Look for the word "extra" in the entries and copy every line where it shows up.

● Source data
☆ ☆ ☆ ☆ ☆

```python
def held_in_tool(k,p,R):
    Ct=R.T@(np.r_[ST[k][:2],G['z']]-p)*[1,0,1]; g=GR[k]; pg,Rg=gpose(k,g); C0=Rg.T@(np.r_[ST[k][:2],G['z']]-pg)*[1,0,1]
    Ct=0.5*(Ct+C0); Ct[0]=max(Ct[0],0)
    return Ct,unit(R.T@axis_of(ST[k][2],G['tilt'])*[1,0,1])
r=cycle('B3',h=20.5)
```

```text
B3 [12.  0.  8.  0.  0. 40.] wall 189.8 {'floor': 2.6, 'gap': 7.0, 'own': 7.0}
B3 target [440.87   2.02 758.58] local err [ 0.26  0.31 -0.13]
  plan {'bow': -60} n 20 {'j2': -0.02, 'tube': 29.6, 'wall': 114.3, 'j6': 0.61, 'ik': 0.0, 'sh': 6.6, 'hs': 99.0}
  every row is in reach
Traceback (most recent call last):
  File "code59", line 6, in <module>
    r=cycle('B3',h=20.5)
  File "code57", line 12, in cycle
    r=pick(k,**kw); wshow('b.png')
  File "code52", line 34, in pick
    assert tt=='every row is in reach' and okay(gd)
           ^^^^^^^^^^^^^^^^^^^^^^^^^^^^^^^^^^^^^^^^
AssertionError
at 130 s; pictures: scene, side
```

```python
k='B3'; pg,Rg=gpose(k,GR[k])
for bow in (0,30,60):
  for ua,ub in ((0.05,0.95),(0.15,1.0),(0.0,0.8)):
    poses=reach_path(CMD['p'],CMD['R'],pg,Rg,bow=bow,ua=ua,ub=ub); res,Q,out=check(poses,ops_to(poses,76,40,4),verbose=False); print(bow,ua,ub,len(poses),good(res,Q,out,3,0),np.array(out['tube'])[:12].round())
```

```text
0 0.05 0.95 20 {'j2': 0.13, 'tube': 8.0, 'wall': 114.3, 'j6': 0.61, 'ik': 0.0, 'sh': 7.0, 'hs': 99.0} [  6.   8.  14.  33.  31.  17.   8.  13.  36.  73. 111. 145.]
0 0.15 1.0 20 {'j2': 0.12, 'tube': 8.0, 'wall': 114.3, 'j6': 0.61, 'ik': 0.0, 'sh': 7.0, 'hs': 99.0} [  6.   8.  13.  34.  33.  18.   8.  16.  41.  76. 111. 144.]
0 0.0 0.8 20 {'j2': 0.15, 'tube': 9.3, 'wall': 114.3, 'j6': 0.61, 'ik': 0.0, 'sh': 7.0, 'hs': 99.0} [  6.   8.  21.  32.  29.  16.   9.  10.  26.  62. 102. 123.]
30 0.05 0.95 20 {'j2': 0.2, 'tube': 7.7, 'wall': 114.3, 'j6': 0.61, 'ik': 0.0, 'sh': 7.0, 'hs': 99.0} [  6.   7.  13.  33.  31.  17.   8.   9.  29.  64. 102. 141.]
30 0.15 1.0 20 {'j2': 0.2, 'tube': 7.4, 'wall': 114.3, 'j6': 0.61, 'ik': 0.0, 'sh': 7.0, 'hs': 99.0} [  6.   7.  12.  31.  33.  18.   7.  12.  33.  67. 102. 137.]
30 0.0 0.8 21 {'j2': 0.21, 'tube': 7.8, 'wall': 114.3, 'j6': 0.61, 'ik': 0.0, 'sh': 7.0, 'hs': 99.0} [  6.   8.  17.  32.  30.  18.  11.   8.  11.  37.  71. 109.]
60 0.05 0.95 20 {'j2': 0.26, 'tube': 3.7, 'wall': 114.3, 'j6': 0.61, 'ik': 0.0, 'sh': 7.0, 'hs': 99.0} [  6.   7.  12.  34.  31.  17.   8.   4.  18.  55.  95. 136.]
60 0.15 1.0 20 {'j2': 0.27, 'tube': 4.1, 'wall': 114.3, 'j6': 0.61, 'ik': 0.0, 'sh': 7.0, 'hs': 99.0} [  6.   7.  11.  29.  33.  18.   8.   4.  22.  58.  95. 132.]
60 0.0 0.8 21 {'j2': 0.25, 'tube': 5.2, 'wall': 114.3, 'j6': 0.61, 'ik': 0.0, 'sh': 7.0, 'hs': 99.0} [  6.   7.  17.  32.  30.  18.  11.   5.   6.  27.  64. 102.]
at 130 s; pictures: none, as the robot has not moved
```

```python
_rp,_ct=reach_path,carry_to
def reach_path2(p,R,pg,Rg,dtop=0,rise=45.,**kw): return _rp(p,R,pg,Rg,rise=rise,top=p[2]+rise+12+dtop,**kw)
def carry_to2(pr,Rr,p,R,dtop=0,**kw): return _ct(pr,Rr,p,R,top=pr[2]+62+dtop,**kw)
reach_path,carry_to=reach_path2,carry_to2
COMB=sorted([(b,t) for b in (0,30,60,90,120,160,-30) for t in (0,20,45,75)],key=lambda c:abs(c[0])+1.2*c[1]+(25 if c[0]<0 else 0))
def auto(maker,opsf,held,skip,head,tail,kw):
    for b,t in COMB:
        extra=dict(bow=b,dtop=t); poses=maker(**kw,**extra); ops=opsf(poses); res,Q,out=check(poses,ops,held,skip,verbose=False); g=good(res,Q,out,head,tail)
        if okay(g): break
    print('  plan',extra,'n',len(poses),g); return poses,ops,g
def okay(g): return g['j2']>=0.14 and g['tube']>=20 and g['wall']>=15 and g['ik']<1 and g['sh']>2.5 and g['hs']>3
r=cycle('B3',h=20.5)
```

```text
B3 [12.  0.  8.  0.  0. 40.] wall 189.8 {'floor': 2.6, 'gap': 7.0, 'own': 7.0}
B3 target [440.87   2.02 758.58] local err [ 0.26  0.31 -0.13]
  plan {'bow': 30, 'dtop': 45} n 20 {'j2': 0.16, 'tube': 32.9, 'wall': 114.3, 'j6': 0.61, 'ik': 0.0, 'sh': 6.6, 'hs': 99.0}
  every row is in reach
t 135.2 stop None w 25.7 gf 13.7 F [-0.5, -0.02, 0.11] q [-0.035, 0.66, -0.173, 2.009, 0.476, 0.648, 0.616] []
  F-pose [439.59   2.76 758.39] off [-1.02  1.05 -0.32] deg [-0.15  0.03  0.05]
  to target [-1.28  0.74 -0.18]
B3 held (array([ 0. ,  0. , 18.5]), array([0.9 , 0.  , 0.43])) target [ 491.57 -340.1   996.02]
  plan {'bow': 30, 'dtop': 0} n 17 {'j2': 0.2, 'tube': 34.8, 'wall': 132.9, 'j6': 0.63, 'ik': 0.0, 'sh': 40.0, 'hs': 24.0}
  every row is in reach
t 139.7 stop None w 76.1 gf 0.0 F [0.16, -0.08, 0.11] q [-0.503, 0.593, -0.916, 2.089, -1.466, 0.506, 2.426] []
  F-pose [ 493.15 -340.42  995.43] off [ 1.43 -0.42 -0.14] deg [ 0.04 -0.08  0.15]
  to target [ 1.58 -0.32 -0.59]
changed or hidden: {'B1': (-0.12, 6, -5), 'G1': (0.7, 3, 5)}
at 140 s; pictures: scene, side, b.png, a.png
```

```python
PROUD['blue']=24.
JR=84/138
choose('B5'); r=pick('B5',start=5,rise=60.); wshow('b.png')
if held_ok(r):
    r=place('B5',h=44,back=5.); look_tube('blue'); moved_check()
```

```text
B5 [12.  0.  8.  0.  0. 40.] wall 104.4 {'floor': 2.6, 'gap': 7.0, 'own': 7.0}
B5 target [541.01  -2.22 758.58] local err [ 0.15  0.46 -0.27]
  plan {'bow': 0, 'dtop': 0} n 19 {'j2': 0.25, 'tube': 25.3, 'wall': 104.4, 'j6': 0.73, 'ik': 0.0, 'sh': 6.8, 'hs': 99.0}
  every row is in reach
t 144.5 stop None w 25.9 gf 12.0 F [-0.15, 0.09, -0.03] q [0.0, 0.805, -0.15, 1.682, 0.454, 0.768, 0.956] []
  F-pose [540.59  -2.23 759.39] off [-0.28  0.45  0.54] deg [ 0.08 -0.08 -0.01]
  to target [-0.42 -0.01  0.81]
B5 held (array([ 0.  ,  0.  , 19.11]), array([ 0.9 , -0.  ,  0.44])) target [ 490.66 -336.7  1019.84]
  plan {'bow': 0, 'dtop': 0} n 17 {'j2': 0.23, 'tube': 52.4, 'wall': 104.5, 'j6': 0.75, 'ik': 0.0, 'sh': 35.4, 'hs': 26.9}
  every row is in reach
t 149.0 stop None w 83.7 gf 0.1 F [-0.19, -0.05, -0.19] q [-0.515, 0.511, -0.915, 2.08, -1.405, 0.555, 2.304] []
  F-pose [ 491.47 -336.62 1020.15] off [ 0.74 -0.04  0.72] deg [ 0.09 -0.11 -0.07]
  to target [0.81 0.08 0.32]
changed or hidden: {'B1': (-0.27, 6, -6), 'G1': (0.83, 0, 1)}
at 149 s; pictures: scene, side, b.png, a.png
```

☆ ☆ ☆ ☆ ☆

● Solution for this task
        extra=dict(bow=b,dtop=t); poses=maker(**kw,**extra); ops=opsf(poses); res,Q,out=check(poses,ops,held,skip,verbose=False); g=good(res,Q,out,head,tail)
    print('  plan',extra,'n',len(poses),g); return poses,ops,g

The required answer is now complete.